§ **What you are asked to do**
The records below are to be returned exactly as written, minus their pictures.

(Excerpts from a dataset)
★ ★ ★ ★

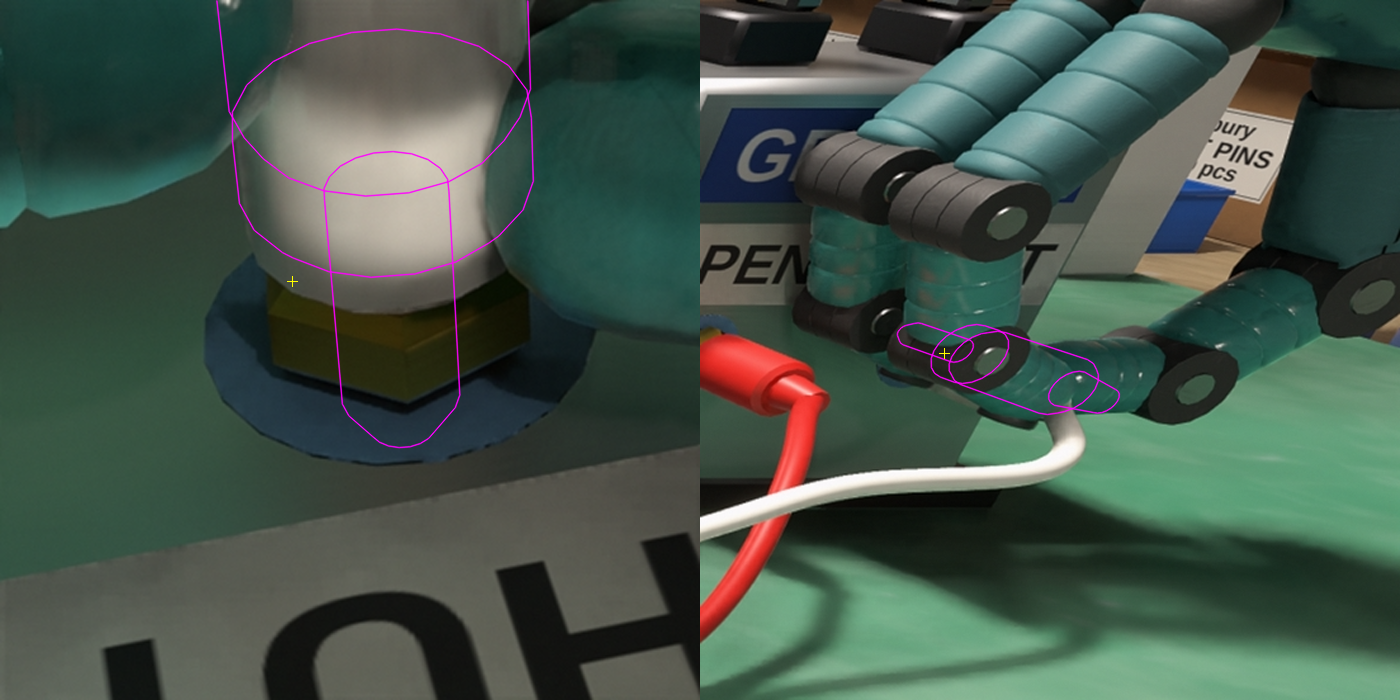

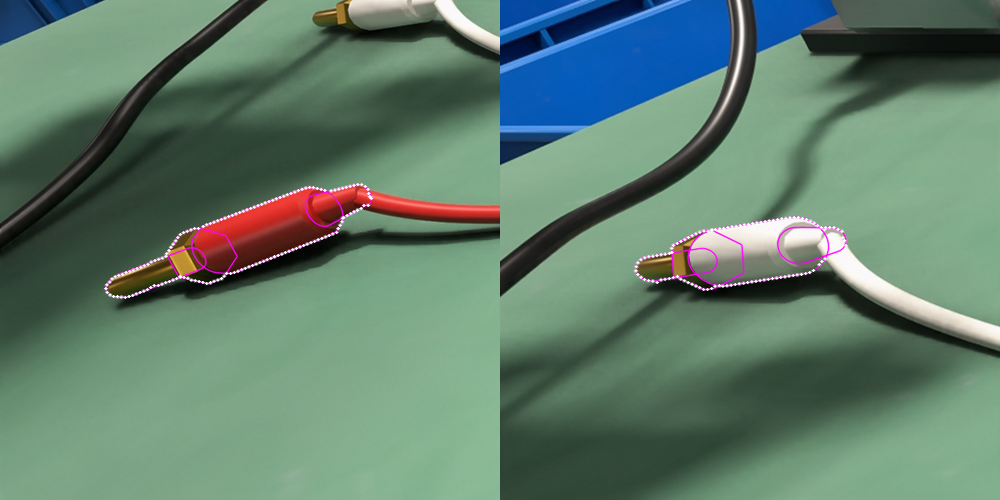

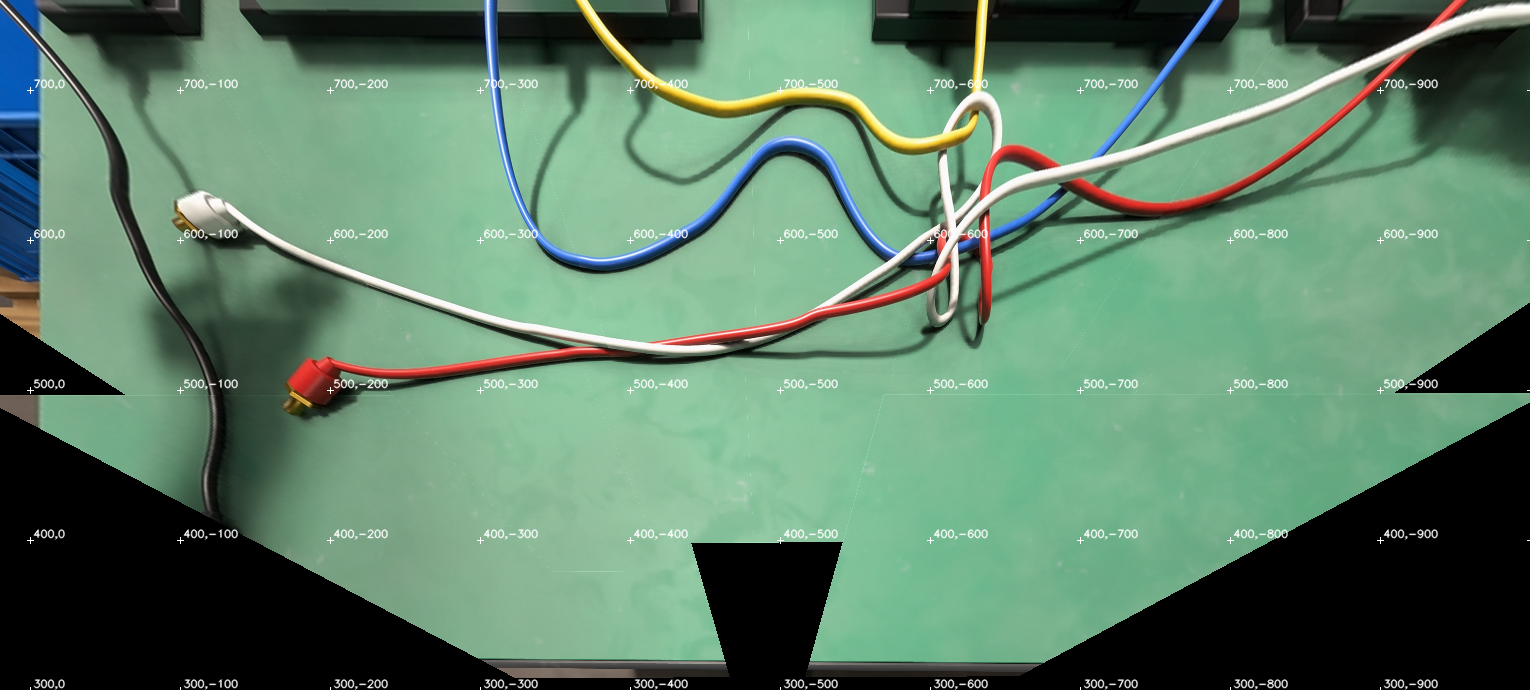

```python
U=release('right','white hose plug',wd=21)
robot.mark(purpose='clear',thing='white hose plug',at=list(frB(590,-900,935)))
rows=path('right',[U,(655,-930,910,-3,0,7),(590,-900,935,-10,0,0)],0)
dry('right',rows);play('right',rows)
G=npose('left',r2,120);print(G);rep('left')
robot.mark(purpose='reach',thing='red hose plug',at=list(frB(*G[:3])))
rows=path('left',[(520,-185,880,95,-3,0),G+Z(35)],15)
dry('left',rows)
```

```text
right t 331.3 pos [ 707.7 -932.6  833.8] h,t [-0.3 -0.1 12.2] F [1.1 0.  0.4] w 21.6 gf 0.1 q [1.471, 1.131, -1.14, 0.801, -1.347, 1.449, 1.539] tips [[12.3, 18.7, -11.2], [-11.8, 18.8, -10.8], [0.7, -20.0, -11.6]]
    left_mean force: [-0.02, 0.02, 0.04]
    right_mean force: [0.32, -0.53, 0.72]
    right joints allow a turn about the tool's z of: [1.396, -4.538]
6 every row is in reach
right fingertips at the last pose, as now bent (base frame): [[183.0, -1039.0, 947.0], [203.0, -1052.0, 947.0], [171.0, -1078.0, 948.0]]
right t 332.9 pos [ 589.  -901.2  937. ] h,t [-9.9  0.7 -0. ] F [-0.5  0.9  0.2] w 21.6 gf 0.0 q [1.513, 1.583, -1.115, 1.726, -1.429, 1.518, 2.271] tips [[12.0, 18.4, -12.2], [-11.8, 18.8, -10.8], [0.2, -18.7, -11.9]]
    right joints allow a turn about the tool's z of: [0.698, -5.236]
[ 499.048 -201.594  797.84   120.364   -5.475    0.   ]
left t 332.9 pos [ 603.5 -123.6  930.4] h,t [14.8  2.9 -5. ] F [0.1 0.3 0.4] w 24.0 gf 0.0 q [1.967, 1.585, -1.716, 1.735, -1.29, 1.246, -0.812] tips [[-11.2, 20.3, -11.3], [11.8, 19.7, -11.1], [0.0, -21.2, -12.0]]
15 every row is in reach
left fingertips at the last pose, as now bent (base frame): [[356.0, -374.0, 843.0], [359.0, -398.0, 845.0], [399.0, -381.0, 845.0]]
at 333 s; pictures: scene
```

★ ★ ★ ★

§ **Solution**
```python
U=release('right','white hose plug',wd=21)
robot.mark(purpose='clear',thing='white hose plug',at=list(frB(590,-900,935)))
rows=path('right',[U,(655,-930,910,-3,0,7),(590,-900,935,-10,0,0)],0)
dry('right',rows);play('right',rows)
G=npose('left',r2,120);print(G);rep('left')
robot.mark(purpose='reach',thing='red hose plug',at=list(frB(*G[:3])))
rows=path('left',[(520,-185,880,95,-3,0),G+Z(35)],15)
dry('left',rows)
```

```text
right t 331.3 pos [ 707.7 -932.6  833.8] h,t [-0.3 -0.1 12.2] F [1.1 0.  0.4] w 21.6 gf 0.1 q [1.471, 1.131, -1.14, 0.801, -1.347, 1.449, 1.539] tips [[12.3, 18.7, -11.2], [-11.8, 18.8, -10.8], [0.7, -20.0, -11.6]]
    left_mean force: [-0.02, 0.02, 0.04]
    right_mean force: [0.32, -0.53, 0.72]
    right joints allow a turn about the tool's z of: [1.396, -4.538]
6 every row is in reach
right fingertips at the last pose, as now bent (base frame): [[183.0, -1039.0, 947.0], [203.0, -1052.0, 947.0], [171.0, -1078.0, 948.0]]
right t 332.9 pos [ 589.  -901.2  937. ] h,t [-9.9  0.7 -0. ] F [-0.5  0.9  0.2] w 21.6 gf 0.0 q [1.513, 1.583, -1.115, 1.726, -1.429, 1.518, 2.271] tips [[12.0, 18.4, -12.2], [-11.8, 18.8, -10.8], [0.2, -18.7, -11.9]]
    right joints allow a turn about the tool's z of: [0.698, -5.236]
[ 499.048 -201.594  797.84   120.364   -5.475    0.   ]
left t 332.9 pos [ 603.5 -123.6  930.4] h,t [14.8  2.9 -5. ] F [0.1 0.3 0.4] w 24.0 gf 0.0 q [1.967, 1.585, -1.716, 1.735, -1.29, 1.246, -0.812] tips [[-11.2, 20.3, -11.3], [11.8, 19.7, -11.1], [0.0, -21.2, -12.0]]
15 every row is in reach
left fingertips at the last pose, as now bent (base frame): [[356.0, -374.0, 843.0], [359.0, -398.0, 845.0], [399.0, -381.0, 845.0]]
at 333 s; pictures: scene
```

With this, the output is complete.